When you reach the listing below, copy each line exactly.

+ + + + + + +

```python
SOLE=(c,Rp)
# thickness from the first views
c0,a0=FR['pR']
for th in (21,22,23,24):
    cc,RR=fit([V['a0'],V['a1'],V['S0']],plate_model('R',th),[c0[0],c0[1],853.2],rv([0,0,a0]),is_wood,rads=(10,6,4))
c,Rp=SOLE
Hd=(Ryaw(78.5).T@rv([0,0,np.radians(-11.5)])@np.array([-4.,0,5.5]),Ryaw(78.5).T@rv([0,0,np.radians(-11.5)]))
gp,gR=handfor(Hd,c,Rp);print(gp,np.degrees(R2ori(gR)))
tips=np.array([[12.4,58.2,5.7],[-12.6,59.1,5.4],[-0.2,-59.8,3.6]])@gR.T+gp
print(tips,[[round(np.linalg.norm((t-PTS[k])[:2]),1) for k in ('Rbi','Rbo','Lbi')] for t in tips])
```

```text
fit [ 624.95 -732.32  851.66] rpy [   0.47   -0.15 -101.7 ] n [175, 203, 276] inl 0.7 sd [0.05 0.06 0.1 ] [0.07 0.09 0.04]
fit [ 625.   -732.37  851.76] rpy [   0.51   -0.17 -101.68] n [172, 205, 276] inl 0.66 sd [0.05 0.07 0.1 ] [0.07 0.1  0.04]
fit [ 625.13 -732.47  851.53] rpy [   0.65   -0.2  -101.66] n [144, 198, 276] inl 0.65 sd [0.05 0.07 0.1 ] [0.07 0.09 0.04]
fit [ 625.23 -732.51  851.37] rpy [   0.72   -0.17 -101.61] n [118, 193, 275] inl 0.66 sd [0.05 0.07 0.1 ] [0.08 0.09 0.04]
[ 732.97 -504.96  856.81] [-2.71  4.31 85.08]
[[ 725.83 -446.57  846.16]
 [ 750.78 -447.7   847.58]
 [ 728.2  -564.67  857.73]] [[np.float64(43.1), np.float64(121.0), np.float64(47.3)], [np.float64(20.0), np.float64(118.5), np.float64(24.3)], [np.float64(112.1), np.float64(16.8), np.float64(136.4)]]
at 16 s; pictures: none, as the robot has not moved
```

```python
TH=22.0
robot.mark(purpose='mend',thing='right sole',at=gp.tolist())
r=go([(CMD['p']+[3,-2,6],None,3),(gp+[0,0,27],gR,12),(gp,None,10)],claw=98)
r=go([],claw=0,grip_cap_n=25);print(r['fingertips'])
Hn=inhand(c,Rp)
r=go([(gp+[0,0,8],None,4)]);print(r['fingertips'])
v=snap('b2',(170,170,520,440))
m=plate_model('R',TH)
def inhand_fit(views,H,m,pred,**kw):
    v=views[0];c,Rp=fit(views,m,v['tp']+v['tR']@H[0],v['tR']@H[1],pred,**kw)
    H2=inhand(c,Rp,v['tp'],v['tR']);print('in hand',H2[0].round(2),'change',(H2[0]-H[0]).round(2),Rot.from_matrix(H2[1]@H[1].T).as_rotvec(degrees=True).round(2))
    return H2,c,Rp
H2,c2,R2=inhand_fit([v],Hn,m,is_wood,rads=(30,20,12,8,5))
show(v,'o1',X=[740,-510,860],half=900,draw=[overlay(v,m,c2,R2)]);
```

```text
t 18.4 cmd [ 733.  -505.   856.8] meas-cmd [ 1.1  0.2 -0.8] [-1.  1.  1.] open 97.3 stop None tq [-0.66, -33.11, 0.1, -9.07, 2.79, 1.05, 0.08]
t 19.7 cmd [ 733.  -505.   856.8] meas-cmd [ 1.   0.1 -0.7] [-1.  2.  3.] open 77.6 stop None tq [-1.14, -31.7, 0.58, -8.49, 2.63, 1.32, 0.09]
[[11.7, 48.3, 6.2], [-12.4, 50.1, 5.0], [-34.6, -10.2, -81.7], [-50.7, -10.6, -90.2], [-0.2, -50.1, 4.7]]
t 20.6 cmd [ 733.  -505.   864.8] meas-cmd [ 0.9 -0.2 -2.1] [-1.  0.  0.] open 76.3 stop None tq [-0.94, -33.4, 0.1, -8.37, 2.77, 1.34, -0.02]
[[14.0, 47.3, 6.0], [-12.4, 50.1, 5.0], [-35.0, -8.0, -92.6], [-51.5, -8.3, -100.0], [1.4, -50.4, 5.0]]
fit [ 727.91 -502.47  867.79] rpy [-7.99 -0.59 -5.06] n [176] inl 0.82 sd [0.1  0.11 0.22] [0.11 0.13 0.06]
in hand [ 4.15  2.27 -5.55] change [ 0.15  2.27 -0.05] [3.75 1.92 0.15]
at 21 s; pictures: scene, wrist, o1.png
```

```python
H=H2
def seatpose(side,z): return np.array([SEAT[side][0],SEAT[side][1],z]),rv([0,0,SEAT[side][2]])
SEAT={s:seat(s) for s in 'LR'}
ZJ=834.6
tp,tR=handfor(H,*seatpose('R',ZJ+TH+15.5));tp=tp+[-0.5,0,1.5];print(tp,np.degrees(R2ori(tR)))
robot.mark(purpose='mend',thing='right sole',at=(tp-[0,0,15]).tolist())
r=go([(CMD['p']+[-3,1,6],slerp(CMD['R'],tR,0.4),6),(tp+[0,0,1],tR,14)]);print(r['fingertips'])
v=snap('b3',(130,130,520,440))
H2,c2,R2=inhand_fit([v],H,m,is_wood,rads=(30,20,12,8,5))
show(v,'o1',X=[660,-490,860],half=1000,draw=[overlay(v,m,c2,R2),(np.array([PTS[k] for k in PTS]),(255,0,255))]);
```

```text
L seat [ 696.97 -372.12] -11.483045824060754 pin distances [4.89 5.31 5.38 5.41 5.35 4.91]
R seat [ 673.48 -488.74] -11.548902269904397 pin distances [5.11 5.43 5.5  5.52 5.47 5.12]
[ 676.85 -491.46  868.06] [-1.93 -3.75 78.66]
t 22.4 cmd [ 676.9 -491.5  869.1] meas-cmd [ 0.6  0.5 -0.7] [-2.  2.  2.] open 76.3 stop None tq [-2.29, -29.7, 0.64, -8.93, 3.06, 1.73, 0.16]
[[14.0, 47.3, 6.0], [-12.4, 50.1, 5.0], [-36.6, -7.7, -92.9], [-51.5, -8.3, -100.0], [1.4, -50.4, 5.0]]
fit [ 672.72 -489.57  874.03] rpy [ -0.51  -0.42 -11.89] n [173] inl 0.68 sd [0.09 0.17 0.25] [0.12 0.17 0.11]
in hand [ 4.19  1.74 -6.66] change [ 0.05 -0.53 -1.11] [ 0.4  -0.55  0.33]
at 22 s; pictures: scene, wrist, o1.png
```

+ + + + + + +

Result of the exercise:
```python
SOLE=(c,Rp)
# thickness from the first views
c0,a0=FR['pR']
for th in (21,22,23,24):
    cc,RR=fit([V['a0'],V['a1'],V['S0']],plate_model('R',th),[c0[0],c0[1],853.2],rv([0,0,a0]),is_wood,rads=(10,6,4))
c,Rp=SOLE
Hd=(Ryaw(78.5).T@rv([0,0,np.radians(-11.5)])@np.array([-4.,0,5.5]),Ryaw(78.5).T@rv([0,0,np.radians(-11.5)]))
gp,gR=handfor(Hd,c,Rp);print(gp,np.degrees(R2ori(gR)))
tips=np.array([[12.4,58.2,5.7],[-12.6,59.1,5.4],[-0.2,-59.8,3.6]])@gR.T+gp
print(tips,[[round(np.linalg.norm((t-PTS[k])[:2]),1) for k in ('Rbi','Rbo','Lbi')] for t in tips])
```

```text
fit [ 624.95 -732.32  851.66] rpy [   0.47   -0.15 -101.7 ] n [175, 203, 276] inl 0.7 sd [0.05 0.06 0.1 ] [0.07 0.09 0.04]
fit [ 625.   -732.37  851.76] rpy [   0.51   -0.17 -101.68] n [172, 205, 276] inl 0.66 sd [0.05 0.07 0.1 ] [0.07 0.1  0.04]
fit [ 625.13 -732.47  851.53] rpy [   0.65   -0.2  -101.66] n [144, 198, 276] inl 0.65 sd [0.05 0.07 0.1 ] [0.07 0.09 0.04]
fit [ 625.23 -732.51  851.37] rpy [   0.72   -0.17 -101.61] n [118, 193, 275] inl 0.66 sd [0.05 0.07 0.1 ] [0.08 0.09 0.04]
[ 732.97 -504.96  856.81] [-2.71  4.31 85.08]
[[ 725.83 -446.57  846.16]
 [ 750.78 -447.7   847.58]
 [ 728.2  -564.67  857.73]] [[np.float64(43.1), np.float64(121.0), np.float64(47.3)], [np.float64(20.0), np.float64(118.5), np.float64(24.3)], [np.float64(112.1), np.float64(16.8), np.float64(136.4)]]
at 16 s; pictures: none, as the robot has not moved
```

```python
TH=22.0
robot.mark(purpose='mend',thing='right sole',at=gp.tolist())
r=go([(CMD['p']+[3,-2,6],None,3),(gp+[0,0,27],gR,12),(gp,None,10)],claw=98)
r=go([],claw=0,grip_cap_n=25);print(r['fingertips'])
Hn=inhand(c,Rp)
r=go([(gp+[0,0,8],None,4)]);print(r['fingertips'])
v=snap('b2',(170,170,520,440))
m=plate_model('R',TH)
def inhand_fit(views,H,m,pred,**kw):
    v=views[0];c,Rp=fit(views,m,v['tp']+v['tR']@H[0],v['tR']@H[1],pred,**kw)
    H2=inhand(c,Rp,v['tp'],v['tR']);print('in hand',H2[0].round(2),'change',(H2[0]-H[0]).round(2),Rot.from_matrix(H2[1]@H[1].T).as_rotvec(degrees=True).round(2))
    return H2,c,Rp
H2,c2,R2=inhand_fit([v],Hn,m,is_wood,rads=(30,20,12,8,5))
show(v,'o1',X=[740,-510,860],half=900,draw=[overlay(v,m,c2,R2)]);
```

```text
t 18.4 cmd [ 733.  -505.   856.8] meas-cmd [ 1.1  0.2 -0.8] [-1.  1.  1.] open 97.3 stop None tq [-0.66, -33.11, 0.1, -9.07, 2.79, 1.05, 0.08]
t 19.7 cmd [ 733.  -505.   856.8] meas-cmd [ 1.   0.1 -0.7] [-1.  2.  3.] open 77.6 stop None tq [-1.14, -31.7, 0.58, -8.49, 2.63, 1.32, 0.09]
[[11.7, 48.3, 6.2], [-12.4, 50.1, 5.0], [-34.6, -10.2, -81.7], [-50.7, -10.6, -90.2], [-0.2, -50.1, 4.7]]
t 20.6 cmd [ 733.  -505.   864.8] meas-cmd [ 0.9 -0.2 -2.1] [-1.  0.  0.] open 76.3 stop None tq [-0.94, -33.4, 0.1, -8.37, 2.77, 1.34, -0.02]
[[14.0, 47.3, 6.0], [-12.4, 50.1, 5.0], [-35.0, -8.0, -92.6], [-51.5, -8.3, -100.0], [1.4, -50.4, 5.0]]
fit [ 727.91 -502.47  867.79] rpy [-7.99 -0.59 -5.06] n [176] inl 0.82 sd [0.1  0.11 0.22] [0.11 0.13 0.06]
in hand [ 4.15  2.27 -5.55] change [ 0.15  2.27 -0.05] [3.75 1.92 0.15]
at 21 s; pictures: scene, wrist, o1.png
```

```python
H=H2
def seatpose(side,z): return np.array([SEAT[side][0],SEAT[side][1],z]),rv([0,0,SEAT[side][2]])
SEAT={s:seat(s) for s in 'LR'}
ZJ=834.6
tp,tR=handfor(H,*seatpose('R',ZJ+TH+15.5));tp=tp+[-0.5,0,1.5];print(tp,np.degrees(R2ori(tR)))
robot.mark(purpose='mend',thing='right sole',at=(tp-[0,0,15]).tolist())
r=go([(CMD['p']+[-3,1,6],slerp(CMD['R'],tR,0.4),6),(tp+[0,0,1],tR,14)]);print(r['fingertips'])
v=snap('b3',(130,130,520,440))
H2,c2,R2=inhand_fit([v],H,m,is_wood,rads=(30,20,12,8,5))
show(v,'o1',X=[660,-490,860],half=1000,draw=[overlay(v,m,c2,R2),(np.array([PTS[k] for k in PTS]),(255,0,255))]);
```

```text
L seat [ 696.97 -372.12] -11.483045824060754 pin distances [4.89 5.31 5.38 5.41 5.35 4.91]
R seat [ 673.48 -488.74] -11.548902269904397 pin distances [5.11 5.43 5.5  5.52 5.47 5.12]
[ 676.85 -491.46  868.06] [-1.93 -3.75 78.66]
t 22.4 cmd [ 676.9 -491.5  869.1] meas-cmd [ 0.6  0.5 -0.7] [-2.  2.  2.] open 76.3 stop None tq [-2.29, -29.7, 0.64, -8.93, 3.06, 1.73, 0.16]
[[14.0, 47.3, 6.0], [-12.4, 50.1, 5.0], [-36.6, -7.7, -92.9], [-51.5, -8.3, -100.0], [1.4, -50.4, 5.0]]
fit [ 672.72 -489.57  874.03] rpy [ -0.51  -0.42 -11.89] n [173] inl 0.68 sd [0.09 0.17 0.25] [0.12 0.17 0.11]
in hand [ 4.19  1.74 -6.66] change [ 0.05 -0.53 -1.11] [ 0.4  -0.55  0.33]
at 22 s; pictures: scene, wrist, o1.png
```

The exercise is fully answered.